Enterprises must also ensure that AI models are developed responsibly, so that they operate in ways that treat whoever or whatever they are analyzing fairly. Then, executives must ensure these models are effectively monitored and maintained so that they continue functioning fairly over time.

“At Finnair, we started from defining the ethical principles for AI models,” Kärhä explained. “For us, first of all, it meant that all the models needed to be understandable and transparent.”

She continued: “Then, the most important thing in the long run is about continuously monitoring and taking care of the model and the input data.”

Harleen Thethy, Head of Analytics at BBC Global News, agreed that transparency around how models operate is essential for AI ethics.

“For us, it’s just important to ensure transparency in the data that we’re collecting and how it’s monitored and manipulated in the model,” Thethy said. “We need to be able to explain and justify our data and try to eliminate that bias as much as we possibly can.”

Meeting this requirement means having processes in place to govern the end-to-end AI model lifecycle.

Ethical AI Best Practices are Still Evolving

Although global AI maturity has come on a long way in recent years, the field of AI ethics is still in its infancy.

Regulators and industry bodies are publishing guidelines on AI ethics to act as frameworks for businesses to follow. But the complexity of AI initiatives means enterprises are having to learn and adapt as they go.

“I think it’s important for an organization, when they deploy any sort of application, to be reflexive and learn as you’re going,” said Besa Bauta, Chief Data Officer at social care non-profit MercyFirst. “Especially when you’re using artificial intelligence.”

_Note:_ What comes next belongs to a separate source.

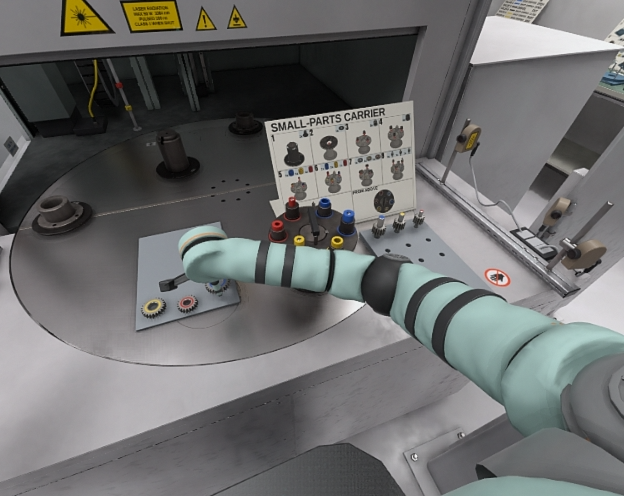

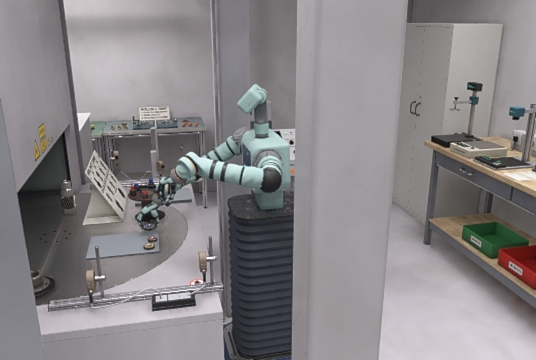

As Stonier noted, part of the challenge is the need for stakeholders across multiple teams to work together to ensure models are developed and used responsibly over time. Our research shows that many enterprises are still developing the teams and functions necessary to do this.

At the same time, executives believe the responsibilities they have around AI ethics varies depending on how an AI system is being used. For some, these responsibilities include making sure staff and customers are able to adapt to the introduction of AI into their daily lives.

While the six executives involved in this roundtable are all working to make AI ethics a core part of their corporations’ strategies, there’s still work to be done across the business community to put guard rails in place to support ethical and responsible AI use.

“Responsible AI actually goes beyond data ethics; it also speaks to business ethics,” concluded Maritza Curry, Head of Data at financial services company RCS. “We should challenge our decisions around this.”